Not yet vintage, I wanted to be
your only victim. A true enough
kiss to taste the tobacco

before it became my own. I long
to be the person again
who comes along
to stir yours. Though I can’t lick

your ghostly replies, the scent is rich
in pre-fall burning. Hold the leaves.

Doesn’t Check for Rings

One stop
sign, two
spritzes of rosewater, three
sips of iced mint
tea, four
acoustic guitar tunes,  five
kisses on the lips—we
almost got away with a sixth.

What Flavor Preoccupation

Always a bit of gravel
or tar stuck to the bottom
of my shoe. Seldom
anyone watching
when I knock it off.

Haven’t studied a piece
of sculpture in over a month.
Longer for a painting
on a wall or dance performance
on some specific site.

I’m using
pretzel formation
to collect images
to keep from losing
my mind—you are gone.

How long do I wallow
in your death?
It was so long ago,
your kisses tasted
like smoke, not mine.

Pons

Another cruel reminder, cut
across the cheek upon waking—she is powerless

over her dreams.

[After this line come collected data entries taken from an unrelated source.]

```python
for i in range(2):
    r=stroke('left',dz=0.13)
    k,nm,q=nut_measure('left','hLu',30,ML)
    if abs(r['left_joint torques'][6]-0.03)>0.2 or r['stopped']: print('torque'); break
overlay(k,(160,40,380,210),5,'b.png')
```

All those words
he lost will not be retrieved

the way her unconscious mind plots
it. The medication she lost

is not hers to lose. If she could
control them, no kisses planted

with perfect choreography
could open any trap doors

to escape from the message:
not to be false.

Repainting the Mouth

She is certain her mouth,
painted cerise,
will not wear away
too soon. She may 

become all lips
without limbs, without
a neck, without a torso.
She would still dip 

this color, with certainty,
to her brush. 

Long before
day one
there was
this painted mouth: 

Lipstick in hand,
she drew her mouth
perfectly without looking.
Later, watching herself 

be an artist,
her lips canvas,
she drew a cinnabar moth,
not a kiss.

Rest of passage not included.